Hurricane Florence continued to ravage North Carolina on Sunday, prompting weather alerts for every county in the state. The storm moved sluggishly — it made landfall at about 6 mph Friday and had slowed to 2 mph on Saturday, dumping massive amounts of rain as it went. The deluge, called a 1,000-year rain event by the state’s governor, swelled rivers and drew comparisons to last years’ Hurricane Harvey. But Florence’s slow forward movement and dangerous torrent of heavy rain aren’t unique to hurricanes. These features are also present in big storms that strike around the country. And what’s more, extreme rainfall events are hitting more often, and big, slow-moving systems are becoming more common. As the climate changes, it’s not just that we can expect to see more hurricanes like Florence, it’s also that more storms of other types will look like this, too.
Even though hurricanes are formed differently from inland storms, the basic components of a record-breaking flood can be present in both, said Andreas Prein, a scientist at the National Center for Atmospheric Research. “It takes very high rainfall rates, high precipitation. It has to cover a big area. And it has to move slow. Those are the big ingredients that produce a big flood,” he said.

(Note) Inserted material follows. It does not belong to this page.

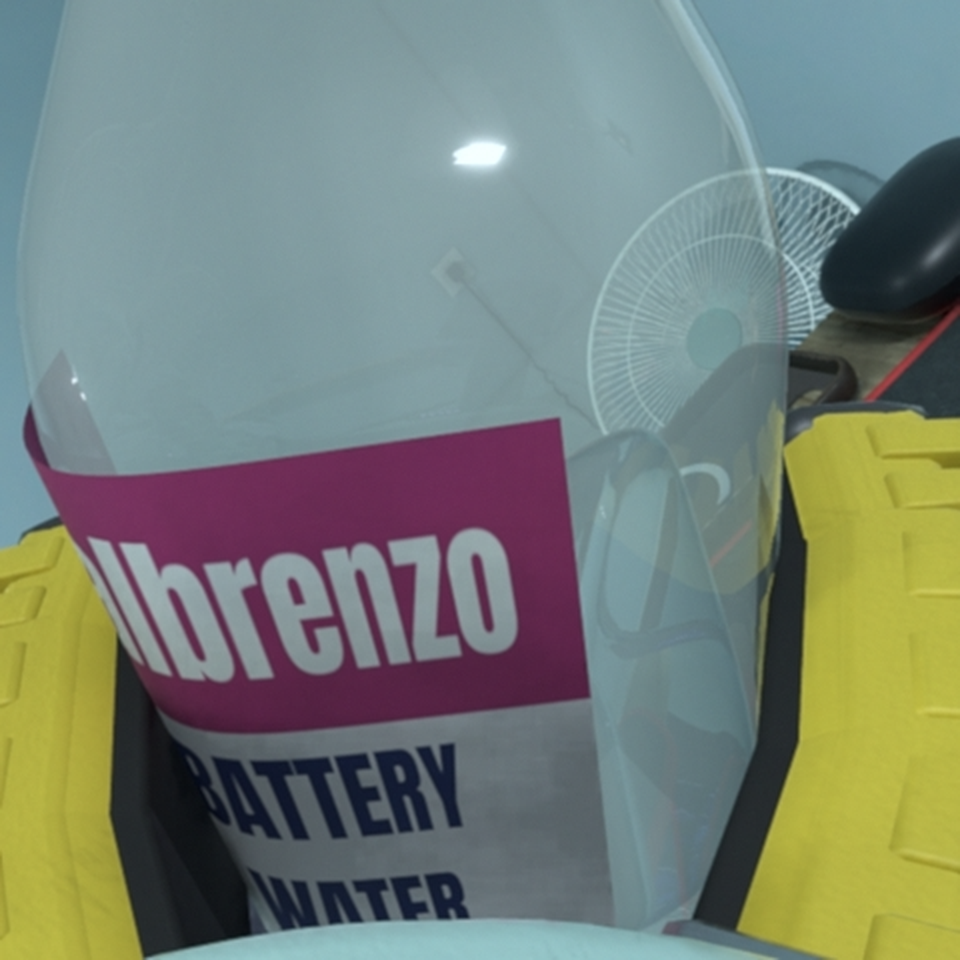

You can see the added dangers of a slow-moving storm by looking at the costliest hurricanes to hit the U.S. The forward speed of Atlantic hurricanes tends to vary by latitude, but the eastern and Gulf coasts mostly fall into an area where the average forward speeds are above 17 mph. The costliness of a storm depends in part on where it strikes — hitting a large urban area drives up costs much faster than hitting a more sparsely populated rural area — but all but three of the costliest storms moved at slower-than-average pace.

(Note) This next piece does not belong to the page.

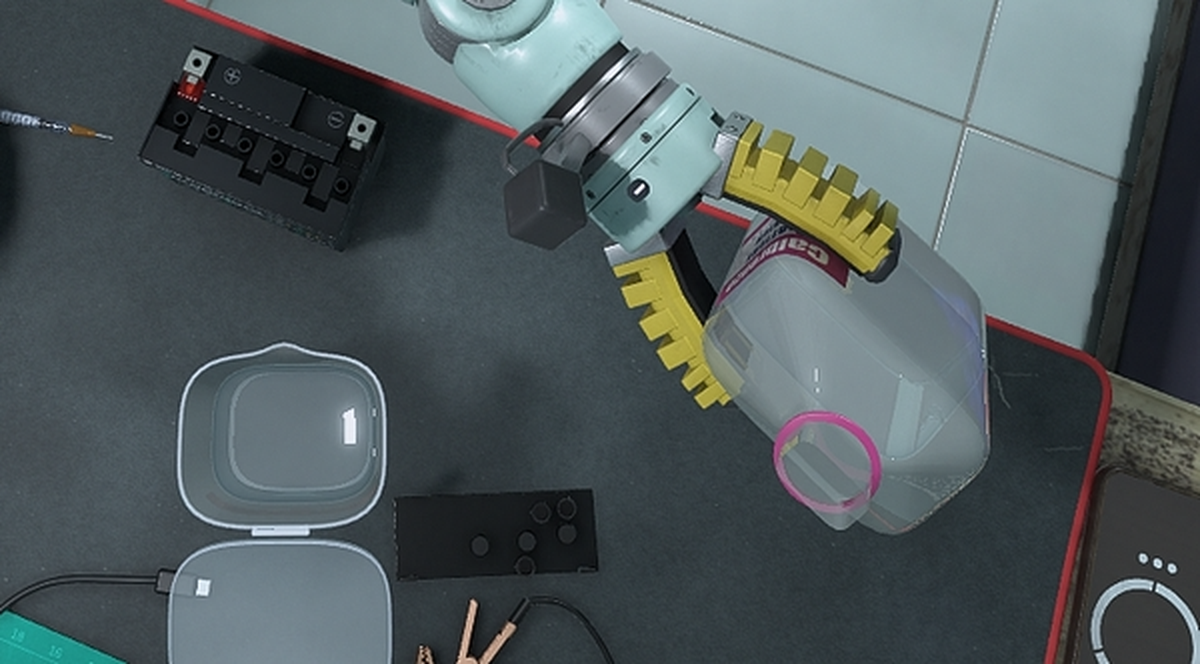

Florence was traveling at about a fraction of the average speed for its latitude when it made landfall and has made it obvious how a slow, wet storm can turn a hurricane from a coastal wind disaster to a far-reaching flood risk.

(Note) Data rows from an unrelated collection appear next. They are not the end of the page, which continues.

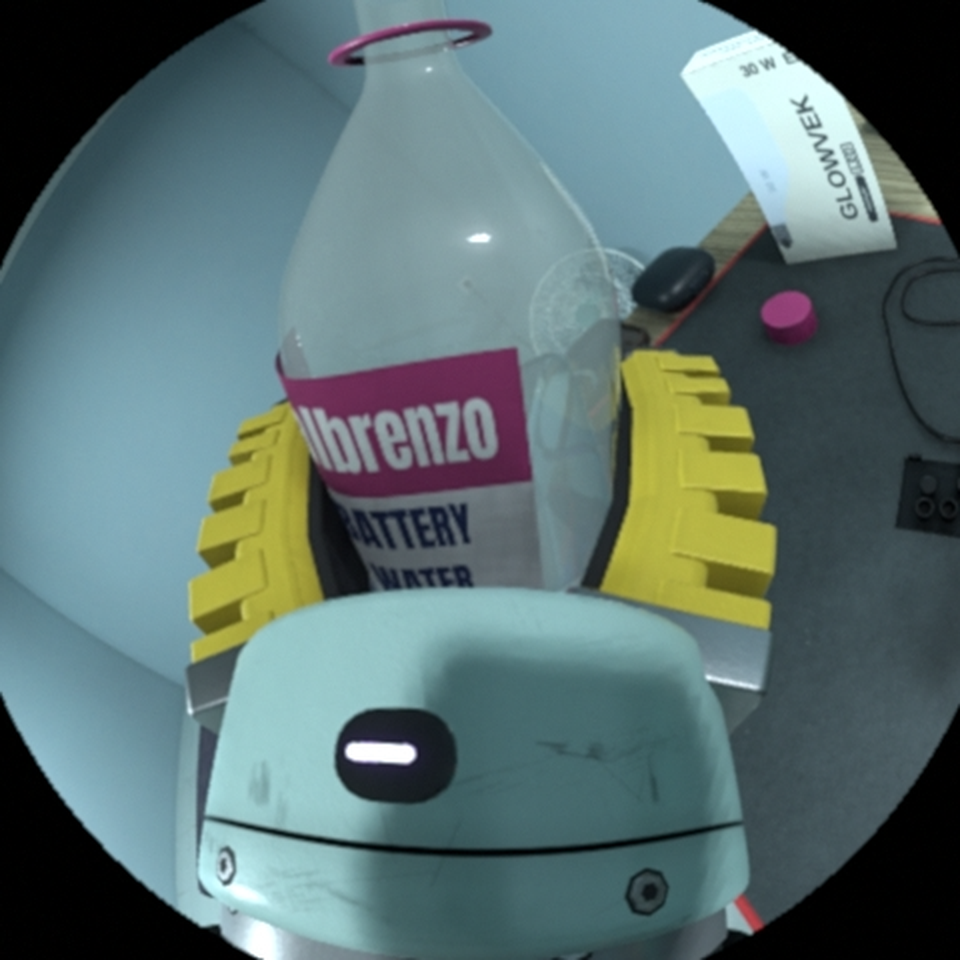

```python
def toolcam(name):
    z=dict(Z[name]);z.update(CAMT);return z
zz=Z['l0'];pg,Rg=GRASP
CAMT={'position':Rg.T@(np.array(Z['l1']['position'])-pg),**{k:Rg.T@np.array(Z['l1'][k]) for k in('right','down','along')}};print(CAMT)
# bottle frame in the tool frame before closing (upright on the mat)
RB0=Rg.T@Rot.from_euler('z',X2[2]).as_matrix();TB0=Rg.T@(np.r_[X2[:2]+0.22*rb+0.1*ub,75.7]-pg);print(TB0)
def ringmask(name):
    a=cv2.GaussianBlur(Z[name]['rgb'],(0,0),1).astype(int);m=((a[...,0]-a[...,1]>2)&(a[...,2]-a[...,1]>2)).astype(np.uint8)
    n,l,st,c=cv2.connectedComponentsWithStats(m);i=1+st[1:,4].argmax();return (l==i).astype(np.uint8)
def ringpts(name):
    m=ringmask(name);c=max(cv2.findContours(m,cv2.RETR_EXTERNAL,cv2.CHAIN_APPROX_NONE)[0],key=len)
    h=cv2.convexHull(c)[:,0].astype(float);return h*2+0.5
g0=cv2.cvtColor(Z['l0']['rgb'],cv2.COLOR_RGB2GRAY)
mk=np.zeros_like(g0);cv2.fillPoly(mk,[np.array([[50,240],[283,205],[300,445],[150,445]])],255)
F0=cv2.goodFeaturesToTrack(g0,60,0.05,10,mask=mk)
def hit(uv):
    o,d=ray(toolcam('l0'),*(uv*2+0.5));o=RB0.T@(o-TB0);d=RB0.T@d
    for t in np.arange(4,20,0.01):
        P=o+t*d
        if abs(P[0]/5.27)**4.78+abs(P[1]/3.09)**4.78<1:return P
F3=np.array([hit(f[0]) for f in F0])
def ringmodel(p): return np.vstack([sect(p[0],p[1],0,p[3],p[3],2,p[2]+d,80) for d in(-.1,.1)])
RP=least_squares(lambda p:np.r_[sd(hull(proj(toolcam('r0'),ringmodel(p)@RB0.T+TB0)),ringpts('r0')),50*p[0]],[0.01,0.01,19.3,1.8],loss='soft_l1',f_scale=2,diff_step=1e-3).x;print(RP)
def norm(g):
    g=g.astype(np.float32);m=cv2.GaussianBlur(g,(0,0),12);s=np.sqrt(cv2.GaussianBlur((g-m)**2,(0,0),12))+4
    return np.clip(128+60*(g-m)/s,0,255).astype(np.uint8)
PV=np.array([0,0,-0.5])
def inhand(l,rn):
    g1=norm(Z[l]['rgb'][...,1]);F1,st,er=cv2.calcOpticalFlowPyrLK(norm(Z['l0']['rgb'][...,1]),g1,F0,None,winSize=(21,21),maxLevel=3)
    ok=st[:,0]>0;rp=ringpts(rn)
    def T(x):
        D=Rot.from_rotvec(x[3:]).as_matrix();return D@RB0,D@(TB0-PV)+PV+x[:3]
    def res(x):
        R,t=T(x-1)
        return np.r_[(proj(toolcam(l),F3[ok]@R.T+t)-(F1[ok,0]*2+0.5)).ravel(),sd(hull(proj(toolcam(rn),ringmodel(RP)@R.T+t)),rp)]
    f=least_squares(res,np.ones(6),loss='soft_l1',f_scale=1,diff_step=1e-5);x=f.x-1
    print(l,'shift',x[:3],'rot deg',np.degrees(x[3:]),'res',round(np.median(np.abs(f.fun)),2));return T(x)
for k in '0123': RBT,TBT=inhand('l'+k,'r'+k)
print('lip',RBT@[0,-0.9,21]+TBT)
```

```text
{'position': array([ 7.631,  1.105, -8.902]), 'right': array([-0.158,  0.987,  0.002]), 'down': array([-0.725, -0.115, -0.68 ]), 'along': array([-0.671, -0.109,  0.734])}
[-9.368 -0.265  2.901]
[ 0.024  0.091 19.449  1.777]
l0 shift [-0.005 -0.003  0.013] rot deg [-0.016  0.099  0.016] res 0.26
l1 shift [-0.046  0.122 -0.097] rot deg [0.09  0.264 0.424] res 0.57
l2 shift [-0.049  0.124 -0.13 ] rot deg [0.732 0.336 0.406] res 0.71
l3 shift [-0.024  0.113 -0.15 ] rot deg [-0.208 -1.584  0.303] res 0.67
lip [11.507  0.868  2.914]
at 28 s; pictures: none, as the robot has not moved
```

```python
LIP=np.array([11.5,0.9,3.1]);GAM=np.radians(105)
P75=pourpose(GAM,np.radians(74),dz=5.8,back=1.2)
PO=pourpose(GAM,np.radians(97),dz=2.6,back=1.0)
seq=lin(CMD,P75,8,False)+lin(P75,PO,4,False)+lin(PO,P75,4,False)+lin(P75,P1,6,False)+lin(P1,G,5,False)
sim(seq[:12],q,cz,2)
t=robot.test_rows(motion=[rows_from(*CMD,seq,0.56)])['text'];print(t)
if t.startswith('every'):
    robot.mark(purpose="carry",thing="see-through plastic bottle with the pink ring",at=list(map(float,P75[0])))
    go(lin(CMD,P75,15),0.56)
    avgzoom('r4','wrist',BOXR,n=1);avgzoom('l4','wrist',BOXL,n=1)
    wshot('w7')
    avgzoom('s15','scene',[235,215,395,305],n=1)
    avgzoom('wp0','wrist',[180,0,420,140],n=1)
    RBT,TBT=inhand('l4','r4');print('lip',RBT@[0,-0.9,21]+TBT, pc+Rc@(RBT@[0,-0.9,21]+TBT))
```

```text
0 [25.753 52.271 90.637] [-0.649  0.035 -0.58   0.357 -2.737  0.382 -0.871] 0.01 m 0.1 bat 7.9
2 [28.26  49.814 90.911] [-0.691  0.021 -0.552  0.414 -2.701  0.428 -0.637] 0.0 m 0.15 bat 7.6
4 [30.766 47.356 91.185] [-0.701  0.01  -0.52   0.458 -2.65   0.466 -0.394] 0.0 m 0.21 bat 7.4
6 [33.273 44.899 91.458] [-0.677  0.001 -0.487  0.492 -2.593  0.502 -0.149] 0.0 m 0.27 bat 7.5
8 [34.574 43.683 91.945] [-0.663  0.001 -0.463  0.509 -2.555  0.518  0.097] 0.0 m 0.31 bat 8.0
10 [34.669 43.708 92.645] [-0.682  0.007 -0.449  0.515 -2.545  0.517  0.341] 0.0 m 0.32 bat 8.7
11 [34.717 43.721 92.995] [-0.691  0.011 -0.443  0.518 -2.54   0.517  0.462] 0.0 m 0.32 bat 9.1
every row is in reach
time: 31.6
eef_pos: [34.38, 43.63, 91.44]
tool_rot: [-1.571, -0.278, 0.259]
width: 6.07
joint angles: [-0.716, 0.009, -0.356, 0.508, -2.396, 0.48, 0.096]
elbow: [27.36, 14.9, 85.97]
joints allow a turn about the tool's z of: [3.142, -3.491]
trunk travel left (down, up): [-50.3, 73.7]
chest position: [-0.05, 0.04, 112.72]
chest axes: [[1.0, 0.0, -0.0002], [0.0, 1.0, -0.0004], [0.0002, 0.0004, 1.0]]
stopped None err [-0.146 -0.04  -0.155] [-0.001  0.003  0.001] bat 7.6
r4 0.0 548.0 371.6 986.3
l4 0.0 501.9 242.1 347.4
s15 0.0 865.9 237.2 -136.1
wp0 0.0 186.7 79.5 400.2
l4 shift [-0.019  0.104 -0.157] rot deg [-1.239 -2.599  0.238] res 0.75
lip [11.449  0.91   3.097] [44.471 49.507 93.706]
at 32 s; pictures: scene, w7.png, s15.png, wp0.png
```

And one of the calling cards of climate change is the wet storms it produces. Scientists are still studying how the shifting environment is changing weather systems, but they’re more certain than usual that it’s causing an increase in extreme precipitation events. “Just look at the U.S. records for the last 100 years. Extreme daily rainfall rates went up in all regions,” Prein said.
There’s a clear causal explanation for that, said David Gochis, a hydrometeorologist at NCAR. Warmer air means more evaporation of surface water, resulting in more water vapor in the air that’s available to fall as rain.
The forward speed of storms is not as well-studied, experts said, but there’s some evidence that the same changing climate that’s leading to more extreme rainfall is also putting the brakes on big rainstorms, which means they dump more water in one place. “There’s research out there in the atmospheric community that’s found that in certain seasons — especially fall — large-scale, mid-latitude storms are slowing down,” Gochis said. And it’s not just hurricanes. What’s happening right now in North Carolina is, in this way, pretty similar to what happened in Colorado in 2013, when a storm parked over a single area for a week, causing flooding that collapsed bridges and homes and spurred massive evacuations.
Last year, Prein was involved in a paper that tried to model the impacts of climate change on large storm systems of all kinds, including, but not limited to, hurricanes. Prein said his paper didn’t find evidence that climate change was making storms move more slowly. But, he said, you could still end up with a higher likelihood of encountering a big, slow, wet storm. “It’s not that climate change is changing the speed of movement, but you get more big, high-intensity storms, which [tend to] move slowly,” he said.
The result is a shifting norm in flood risk across the country. If you live on the coast, you can probably expect more flooding caused by hurricanes like Florence. If you live in the Midwest, you can probably expect more thunderstorm-related flooding. And in both cases, the kind of big floods that were rare in the past are becoming more common now. How big can the storms (and the floods) get? We don’t know what the limits are, Gochis said. We know what’s been normal in the past. But if storms are getting slower and wetter, “Well, then you have to do the calculation again,” he said.